I finished the main quest today, and got my character married straight afterwards.
Unfortunately the groom decided to run off halfway through the ceremony, and wasn’t anywhere to be found. In the end I reloaded and went through the ceremony again, and this time around Farkas didn’t suffer from cold feet.

I’m far from finished with the game, there is still so much to do. But I bought a bunch of shiney new (and some very old) games this sale from Steam and GOG, so I think I might take a bit of a break, let my character have a honeymoon, and go back later.
Still, what an amazing game. I can see myself going back to it often in years to come, just like Morrowind.

Brian is not sane. Dude literally walked at a slow pace in realtime from Whiterun to Solitude, when moving via fast travel literally would have been trivial by comparison (either making multiple trips or just getting a horse!). Kudos for being hardcore though.

I didn’t realize he actually fought a dragon at walking pace. That is even funnier!

Holy shit, that’s hilarious. Two hours, man. Brian, at no point did you just think “hang on, I’ll just take two fast-travel trips instead of walking the whole goddamn way”?

The problem, of course, is that it would have been more like ten trips, with loading screens, plus all the time to run around the house and put things in the places the things go. Perhaps in my imagination I overestimated the loading time.

As for horses, I briefly considered it, but after the entire wagon man debacle, I made the apparently incorrect assumption that I would break the horse too.

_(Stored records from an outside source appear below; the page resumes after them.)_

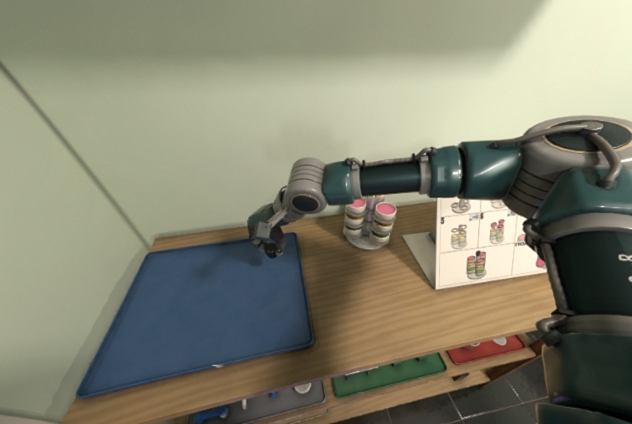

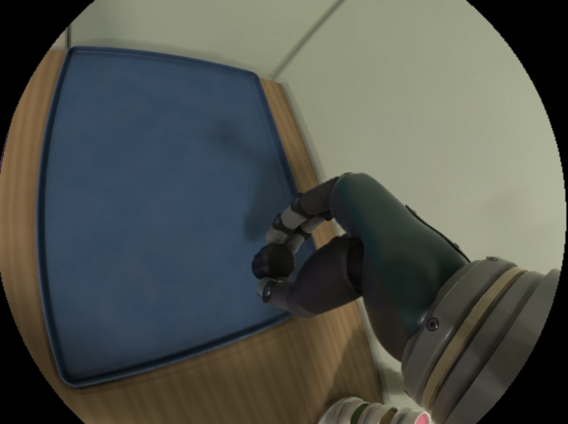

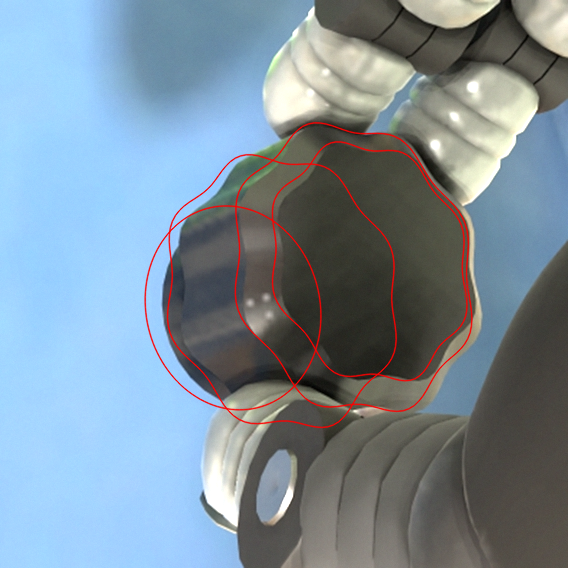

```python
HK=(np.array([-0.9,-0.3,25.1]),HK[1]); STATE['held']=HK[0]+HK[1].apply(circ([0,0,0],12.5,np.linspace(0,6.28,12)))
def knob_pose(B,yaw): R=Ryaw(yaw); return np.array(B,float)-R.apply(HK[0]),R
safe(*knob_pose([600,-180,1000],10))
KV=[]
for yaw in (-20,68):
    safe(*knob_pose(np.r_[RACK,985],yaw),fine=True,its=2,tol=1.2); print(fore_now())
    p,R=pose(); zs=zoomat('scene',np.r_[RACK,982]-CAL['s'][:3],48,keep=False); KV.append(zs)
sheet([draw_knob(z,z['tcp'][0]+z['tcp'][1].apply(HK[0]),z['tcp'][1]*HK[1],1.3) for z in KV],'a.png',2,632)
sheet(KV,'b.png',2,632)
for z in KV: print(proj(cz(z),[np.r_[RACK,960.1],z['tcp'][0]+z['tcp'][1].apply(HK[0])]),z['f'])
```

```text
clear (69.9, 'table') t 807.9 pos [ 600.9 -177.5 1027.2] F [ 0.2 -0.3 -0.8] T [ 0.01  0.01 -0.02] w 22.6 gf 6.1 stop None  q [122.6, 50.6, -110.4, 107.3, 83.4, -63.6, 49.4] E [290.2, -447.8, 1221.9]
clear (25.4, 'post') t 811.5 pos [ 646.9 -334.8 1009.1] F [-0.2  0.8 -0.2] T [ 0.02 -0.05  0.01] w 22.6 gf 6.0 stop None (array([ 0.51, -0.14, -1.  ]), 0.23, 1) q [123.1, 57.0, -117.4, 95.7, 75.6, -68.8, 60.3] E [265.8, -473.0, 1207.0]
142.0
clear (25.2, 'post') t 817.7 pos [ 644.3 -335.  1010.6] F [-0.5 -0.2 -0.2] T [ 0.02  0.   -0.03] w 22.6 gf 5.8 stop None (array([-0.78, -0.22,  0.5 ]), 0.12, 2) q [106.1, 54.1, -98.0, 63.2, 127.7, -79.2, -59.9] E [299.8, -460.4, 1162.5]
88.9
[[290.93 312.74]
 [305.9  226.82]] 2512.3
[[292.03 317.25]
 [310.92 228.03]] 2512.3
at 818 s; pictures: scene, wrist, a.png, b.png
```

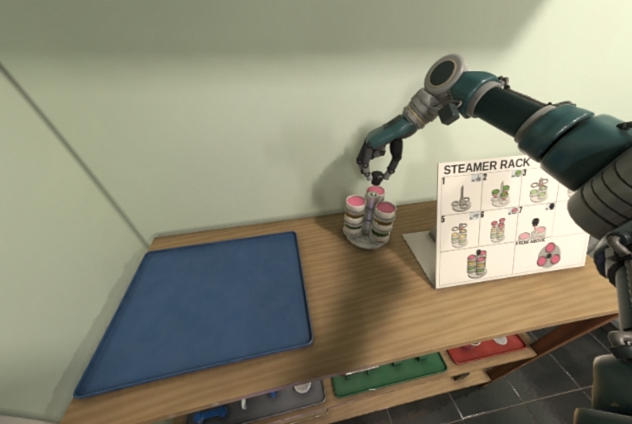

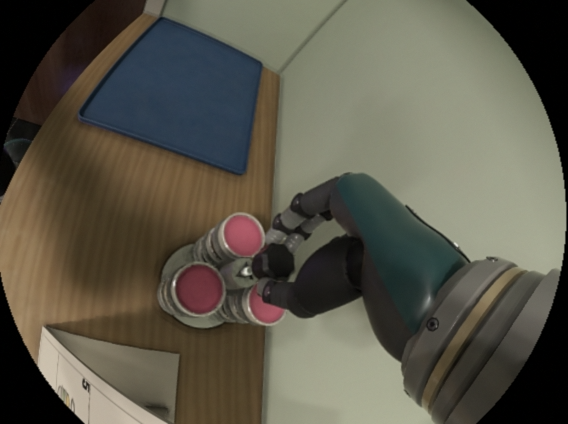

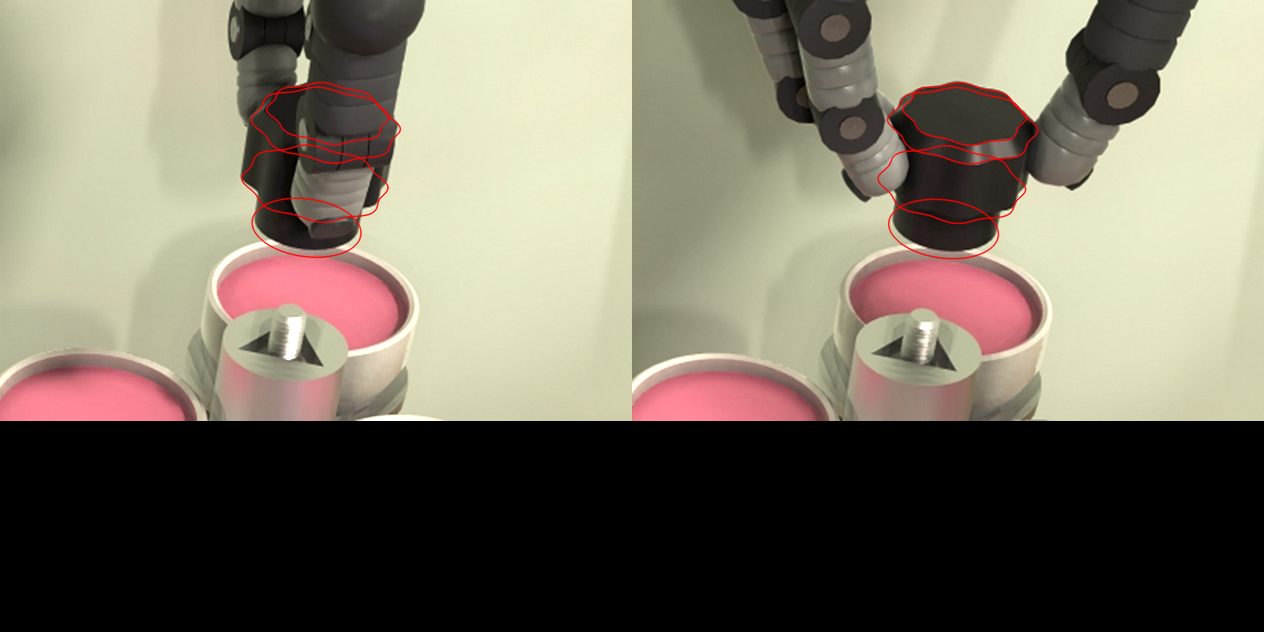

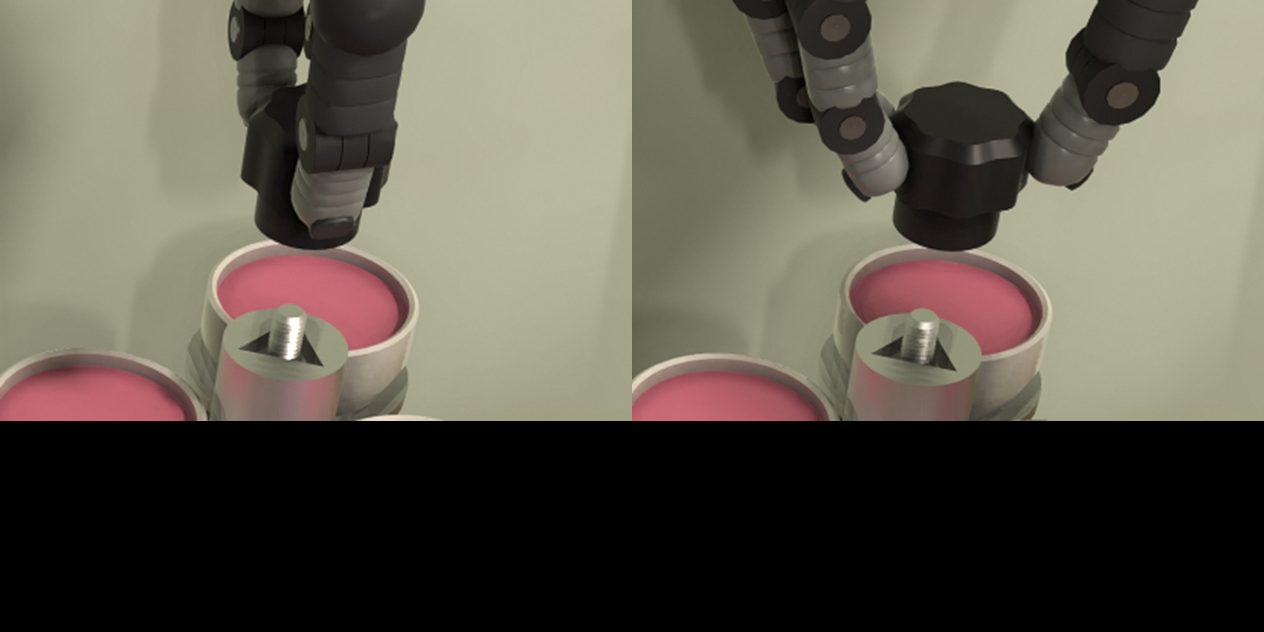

And, just to clarify, it didn’t take me two hours. It was closer to three. It would have been two hours if I followed the best path, but I ended up walking up quite a few blind alleys on account of the geography of Skyrim being peppered with random impassable mountains. And the dragon doesn’t count because I didn’t get the soul. Though in all fairness I didn’t really deserve the soul because I outleveled him by, like, all the levels. I’m just sad that I didn’t get the chance to whack him with my soul stealing mace, though I’m starting to understand why necromancers do their thing in this game. It’s sure easier to get a grand soul that way than trying to hunt down whatever magical species of Rhinursacatagon carry those things around.

What. The. Hell.

Seriously, Brian? Because… why?? Are you one of the hardcore “fast travel breaks immersion” folks who avoids it at all costs?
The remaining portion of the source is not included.